The Hari
When you book The Hari in London, England through our Fora Reserve partnership, your stay includes daily breakfast, room upgrades and a $100 hotel credit.
Exclusive Booking Perks
- $100 F&B credit
- Daily Hari Breakfast (up to £35)
- VIP welcome amenity (On request)
- Comp. upgrade (subject to availability)
- Early check-in/Late check-out (subject to availability)
Location
The Hari occupies a prime position in Hans Town, the quieter residential enclave that forms Chelsea's northern edge. This is a London of red-brick Victorian mansion blocks and tree-lined garden squares, where the pace slows just enough to feel the neighbourhood's character. Chelsea itself has long been synonymous with a certain kind of British elegance, a reputation cemented in the 1970s when the term "Sloane Ranger" emerged to describe its well-heeled residents. That exclusivity persists, though the area's appeal runs deeper than real estate prices suggest.
The Royal Hospital Chelsea, founded by Charles II in 1682 as a retirement home for veteran soldiers, lies within walking distance, its grounds opening onto the Thames. The river itself curves along Chelsea's southern boundary, offering tree-shaded paths that stretch east toward the Palace of Westminster and Westminster Abbey, both two kilometres distant and inscribed as a UNESCO World Heritage Site in 1987. The medieval Church of Saint Margaret sits within that ensemble, a reminder of the layers of history embedded in this part of the city.

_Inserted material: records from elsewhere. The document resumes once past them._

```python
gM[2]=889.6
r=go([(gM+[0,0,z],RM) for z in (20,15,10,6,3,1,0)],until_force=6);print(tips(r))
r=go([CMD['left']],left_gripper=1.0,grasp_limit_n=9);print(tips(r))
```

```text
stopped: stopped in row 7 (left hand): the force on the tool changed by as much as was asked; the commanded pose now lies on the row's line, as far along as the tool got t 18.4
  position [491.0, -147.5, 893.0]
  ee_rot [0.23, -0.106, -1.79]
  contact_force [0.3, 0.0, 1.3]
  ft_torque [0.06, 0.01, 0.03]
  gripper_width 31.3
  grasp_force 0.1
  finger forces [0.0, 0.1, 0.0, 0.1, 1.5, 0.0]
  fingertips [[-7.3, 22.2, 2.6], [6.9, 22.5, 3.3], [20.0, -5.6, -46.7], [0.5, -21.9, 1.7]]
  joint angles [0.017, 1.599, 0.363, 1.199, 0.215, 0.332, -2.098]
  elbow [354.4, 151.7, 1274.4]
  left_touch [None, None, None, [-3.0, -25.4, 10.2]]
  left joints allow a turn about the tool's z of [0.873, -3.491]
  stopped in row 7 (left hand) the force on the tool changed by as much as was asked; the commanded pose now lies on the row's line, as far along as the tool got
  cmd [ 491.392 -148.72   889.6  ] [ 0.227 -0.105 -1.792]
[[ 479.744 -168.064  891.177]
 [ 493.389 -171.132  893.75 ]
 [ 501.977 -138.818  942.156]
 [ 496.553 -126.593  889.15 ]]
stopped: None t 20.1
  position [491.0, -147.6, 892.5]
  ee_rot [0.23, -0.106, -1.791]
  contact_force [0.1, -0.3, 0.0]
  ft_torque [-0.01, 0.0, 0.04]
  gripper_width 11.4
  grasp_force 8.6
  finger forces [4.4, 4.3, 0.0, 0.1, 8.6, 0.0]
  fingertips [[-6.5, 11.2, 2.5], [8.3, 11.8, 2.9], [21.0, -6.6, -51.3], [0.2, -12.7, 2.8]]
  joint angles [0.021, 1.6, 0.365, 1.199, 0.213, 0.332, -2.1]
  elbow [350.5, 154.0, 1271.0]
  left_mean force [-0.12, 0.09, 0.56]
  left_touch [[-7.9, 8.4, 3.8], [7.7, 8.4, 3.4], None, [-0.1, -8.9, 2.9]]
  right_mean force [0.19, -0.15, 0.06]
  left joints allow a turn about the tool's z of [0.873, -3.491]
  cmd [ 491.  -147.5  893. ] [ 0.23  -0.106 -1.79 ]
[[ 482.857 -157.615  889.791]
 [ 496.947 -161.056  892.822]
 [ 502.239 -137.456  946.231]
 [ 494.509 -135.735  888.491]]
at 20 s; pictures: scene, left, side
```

London City Airport lies fifteen kilometres to the east, connected by the Docklands Light Railway and onward Underground services. Heathrow, the larger international gateway, sits twenty-one kilometres west, reached via the Piccadilly line or Heathrow Express to Paddington, followed by a short onward journey.
Within a two-kilometre radius of The Hari, three of London's six three-Michelin-starred restaurants hold court. Alain Ducasse at The Dorchester, 1.1 kilometres north, delivers French haute cuisine with a service team whose warmth elevates an already exceptional meal. Gordon Ramsay's flagship on Royal Hospital Road, 1.4 kilometres away, remains the chef's most committed venture, its elegant yet relaxed dining room belying the precision on the plate. Hélène Darroze at The Connaught, 1.5 kilometres distant, wraps modern French cooking in soft pastels and wood panelling that feel cosy rather than stiff. Book well ahead for any of these; tables move swiftly.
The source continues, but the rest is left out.